Mass Covid Swab Ahead of School Openings

View of a first grade classroom in Tzefas, the day before school starts, Tuesday. (David Cohen/Flash90)

Israel is conducting a nationwide COVID testing of schoolchildren under age 12, the day before school is scheduled to start on Wednesday.

In a last-minute push to prepare for in-classroom studies as the Delta variant surges, parents have been asked to test their kids at home. Kits were picked up from school are equipped with a module that shows results.

Children who are deemed COVID-free, must arrive for class with their declaration, while those who test positive are to enter quarantine right away.

Children with positive test results are supposed to register for a lab-processed PCR test to confirm the diagnosis. PCR tests are deemed more accurate, and in some very rare cases a home test kit may throw out a false positive.

“This program has great potential to reduce the extent of infection arriving in classrooms,” Prof.

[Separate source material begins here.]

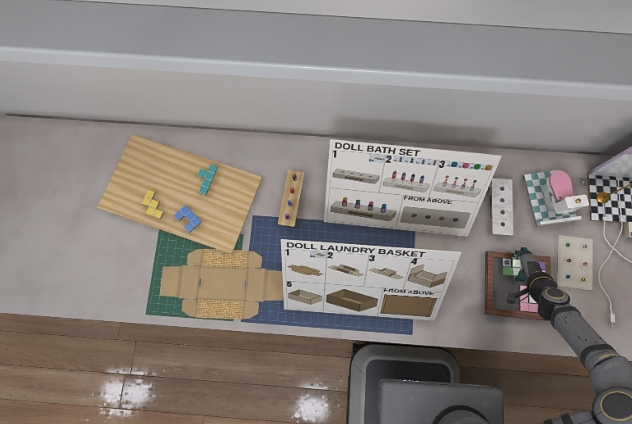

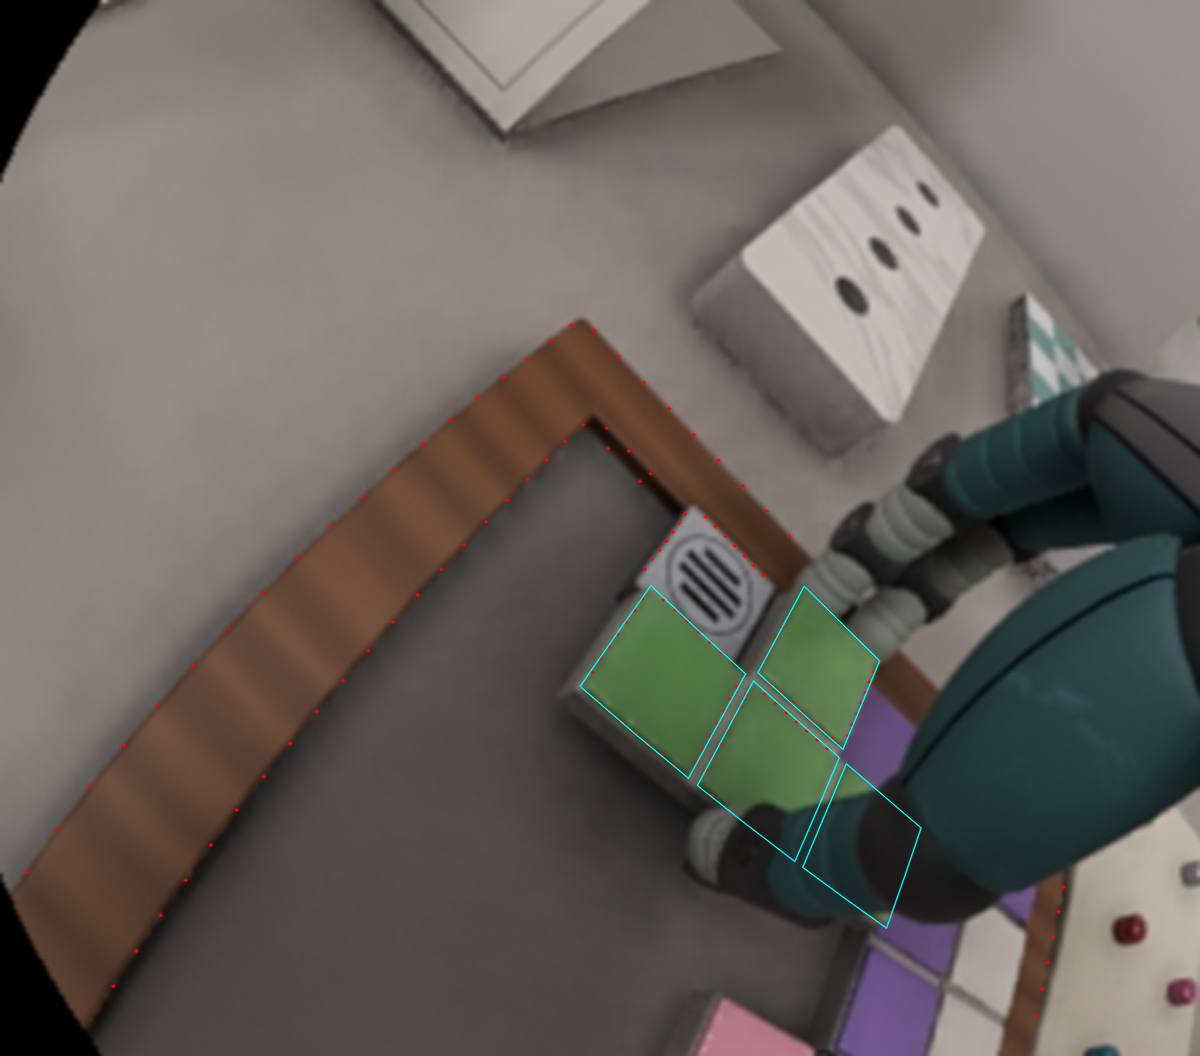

Miri Yemini, an expert in health and the education system, told The Times of Israel. “The idea is to identify undercover or asymptomatic COVID by getting all children of all ages tested, and getting parents to sign a document saying that the result was negative.”

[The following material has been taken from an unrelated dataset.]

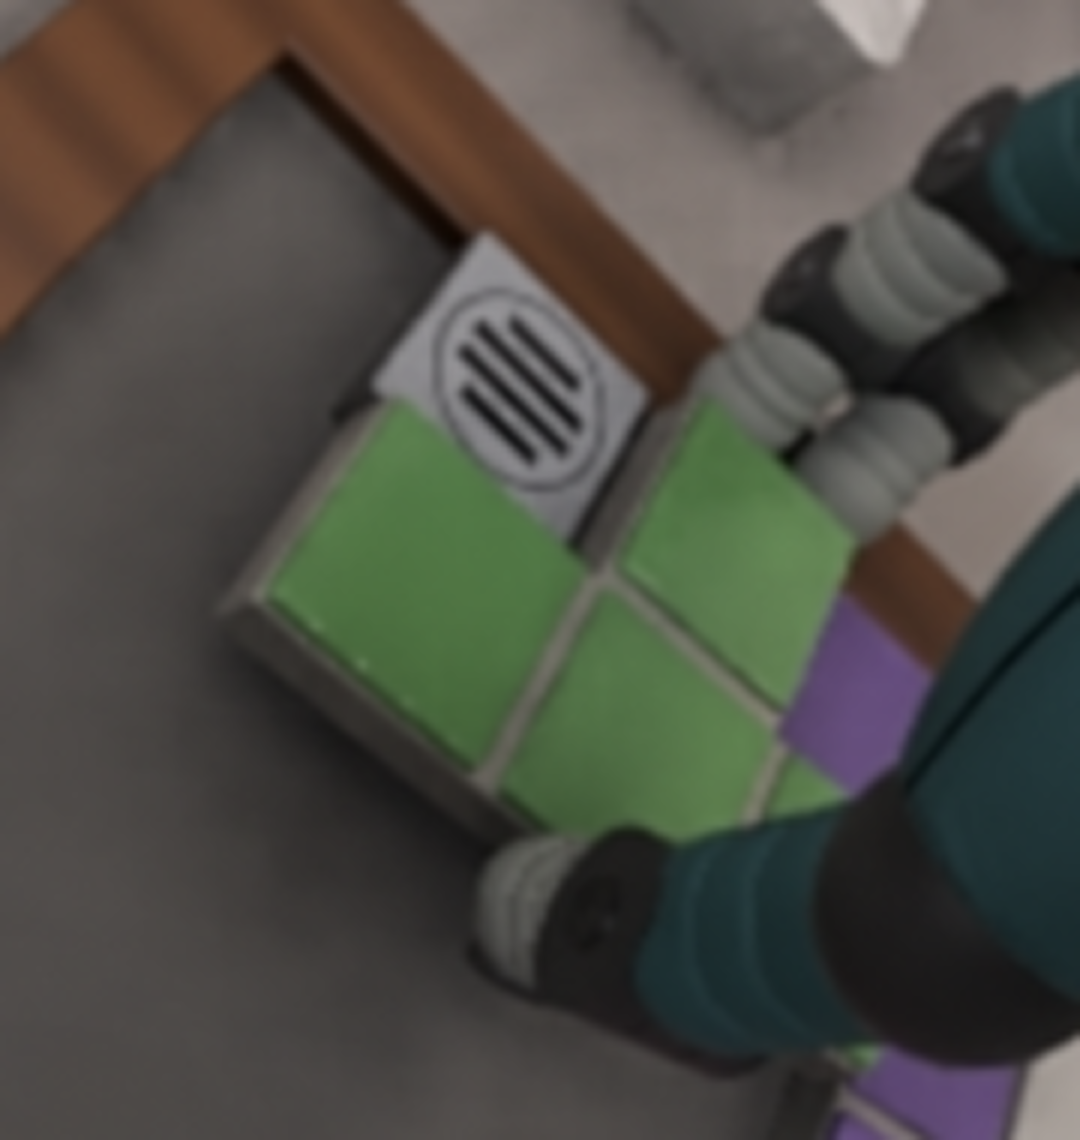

“The concept relies on social obligation and solidarity, not law, and in a sense the success of the new year will be determined based on whether parents comply and perform home tests,” Yemini added.

The testing is part of an overall plan which includes masks and social distancing to reopen the schools as safely as possible, though officials foresee an uptick of infections after classes begin.

Coronavirus commissioner Salman Zarka told ToI earlier this month: “I can promise you that we will have more cases when school opens. When people gather again and again, this is how the virus passes from one to another.”

Teachers are now required to have Green Passes, which means they must be vaccinated or have recovered from the virus; or they can produce a negative result from a test performed in the last 72 hours, at their expense.

Teachers unions have strenuously objected to this, threatening legal action unless it is applied to all public sector employees equally.